Uno dei piatti nazionali italiani, se non il
"piatto" che ormai da tanti anni ha conquistato ogni
angolo del mondo. Ma vi siete mai chiesti se sia mai
esistito
un "Signor Pizza" che un giorno abbia avuto una delle
illuminazioni culinarie più azzeccate della storia?
La pizza ha una lunga storia. Un tipo di pane piatto
con condimenti vari, simile al Pita veniva consumato
dagli antichi Egizi, dai Romani e dai Greci. Questi
ultimi ne mangiavano una versione con erbe e olio,
simile alla focaccia di oggi. Ma il luogo di
nascita moderno della pizza è italiano, ed è Napoli.

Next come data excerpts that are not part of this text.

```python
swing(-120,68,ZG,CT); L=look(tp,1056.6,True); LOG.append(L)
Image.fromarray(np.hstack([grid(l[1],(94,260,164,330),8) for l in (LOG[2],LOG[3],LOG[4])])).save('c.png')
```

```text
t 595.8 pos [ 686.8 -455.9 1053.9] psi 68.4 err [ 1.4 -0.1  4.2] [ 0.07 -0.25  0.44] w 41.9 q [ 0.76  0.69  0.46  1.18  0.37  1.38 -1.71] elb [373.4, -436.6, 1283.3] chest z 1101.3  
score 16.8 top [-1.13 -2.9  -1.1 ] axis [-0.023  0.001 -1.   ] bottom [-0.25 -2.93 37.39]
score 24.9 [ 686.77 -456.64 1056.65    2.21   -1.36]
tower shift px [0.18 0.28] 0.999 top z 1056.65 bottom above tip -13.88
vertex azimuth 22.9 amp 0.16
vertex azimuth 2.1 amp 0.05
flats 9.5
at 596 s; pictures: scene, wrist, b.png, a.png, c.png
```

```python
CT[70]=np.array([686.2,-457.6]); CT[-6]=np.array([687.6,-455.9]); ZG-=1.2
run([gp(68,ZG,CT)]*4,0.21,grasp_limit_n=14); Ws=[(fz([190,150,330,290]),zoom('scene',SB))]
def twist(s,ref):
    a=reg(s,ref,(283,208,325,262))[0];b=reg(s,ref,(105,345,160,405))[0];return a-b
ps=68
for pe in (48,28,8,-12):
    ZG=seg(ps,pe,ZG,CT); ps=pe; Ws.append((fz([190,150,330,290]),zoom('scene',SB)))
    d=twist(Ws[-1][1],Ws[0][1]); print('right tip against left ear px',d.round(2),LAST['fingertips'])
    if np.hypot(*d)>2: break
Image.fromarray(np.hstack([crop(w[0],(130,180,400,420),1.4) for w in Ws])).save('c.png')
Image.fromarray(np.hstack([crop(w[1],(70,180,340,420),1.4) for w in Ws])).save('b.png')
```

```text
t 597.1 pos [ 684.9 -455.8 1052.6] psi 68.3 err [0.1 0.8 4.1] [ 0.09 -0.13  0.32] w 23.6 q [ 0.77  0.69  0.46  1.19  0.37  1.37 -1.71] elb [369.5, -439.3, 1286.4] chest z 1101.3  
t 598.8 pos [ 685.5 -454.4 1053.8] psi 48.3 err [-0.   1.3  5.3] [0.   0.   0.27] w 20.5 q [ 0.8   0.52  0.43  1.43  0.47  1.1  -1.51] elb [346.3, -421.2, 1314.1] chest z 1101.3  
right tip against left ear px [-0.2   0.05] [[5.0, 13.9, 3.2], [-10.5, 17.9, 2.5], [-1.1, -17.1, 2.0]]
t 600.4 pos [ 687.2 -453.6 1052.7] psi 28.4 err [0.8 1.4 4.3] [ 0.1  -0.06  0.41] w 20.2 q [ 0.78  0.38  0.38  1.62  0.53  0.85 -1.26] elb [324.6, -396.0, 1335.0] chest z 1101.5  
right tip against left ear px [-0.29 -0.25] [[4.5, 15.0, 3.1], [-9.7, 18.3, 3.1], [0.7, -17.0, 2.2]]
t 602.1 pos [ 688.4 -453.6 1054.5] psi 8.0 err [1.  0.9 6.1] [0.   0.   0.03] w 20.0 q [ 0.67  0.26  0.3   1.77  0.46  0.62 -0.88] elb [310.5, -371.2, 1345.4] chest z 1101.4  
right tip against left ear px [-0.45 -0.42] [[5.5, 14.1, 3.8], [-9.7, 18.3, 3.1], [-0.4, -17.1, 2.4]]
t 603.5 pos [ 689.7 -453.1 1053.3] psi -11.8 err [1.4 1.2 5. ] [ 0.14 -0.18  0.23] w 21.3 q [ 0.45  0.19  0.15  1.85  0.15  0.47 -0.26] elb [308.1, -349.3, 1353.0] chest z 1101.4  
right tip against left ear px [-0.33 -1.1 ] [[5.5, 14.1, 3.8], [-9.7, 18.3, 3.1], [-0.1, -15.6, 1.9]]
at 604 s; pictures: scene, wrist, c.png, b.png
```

Abbiamo già parlato della bellissima metropoli
campana nella nostra guida dedicata che in caso vi
invitiamo a leggere:
Napoli.
Fondata intorno al 600 a.C. come insediamento greco
(Neapolis), ebbe modo di incontrare nuovamente la
cultura greca 1000 anni più tardi. Molti fanno
risalire l'inizio della pizza al VII secolo, quando
Napoli faceva parte dei domini bizantini nella
penisola italiana (ducato di Napoli). In quel
periodo venne introdotta in città la "pita",
una sottile pasta circolare che si mangiava con olio
d'oliva, formaggio feta ed erbe aromatiche, tipica
della cultura greca e mediorientale. È probabile
quindi che l'origine della pizza sia stata la pita
che i greci/bizantini portarono a Napoli durante
quest'epoca. Alcuni suggeriscono che la parola pizza
derivi da pita. In effetti, le analogie ci sono a
vista d'occhio. Tuttavia, questo piatto era molto
lontano dalla pizza che ci è familiare. Per
diventare la pizza di oggi, è stato necessario
introdurre un nuovo ingrediente.
Innanzi tutto a Napoli mancava un ingrediente
fondamentale per quella che sarebbe diventata la
pizza: il pomodoro, che sarebbe stato
introdotto molti secoli dopo. Come sicuramente quasi
tutti sanno, il pomodoro venne importato dalle
americhe dopo la scoperta del Nuovo Continente da
parte di Cristoforo Colombo e la colonizzazione
europea (spagnola e portoghese) del Sud America. Il
pomodoro era nativo di Perù, Cile, Bolivia ed
Ecuador, ed era sconosciuto nel resto del mondo.
Sembrerà strano, ma quando i pomodori furono
introdotti per la prima volta, erano coltivati come
piante ornamentali in Spagna e non si mangiavano.
Nel XVI secolo, Napoli faceva parte dell'impero
spagnolo e fu una delle prime città in Europa ad
essere introdotta al pomodoro. Nel XVII secolo, i
pomodori cominciarono ad essere usati in cucina in
Spagna, Francia e in alcune parti d'Italia.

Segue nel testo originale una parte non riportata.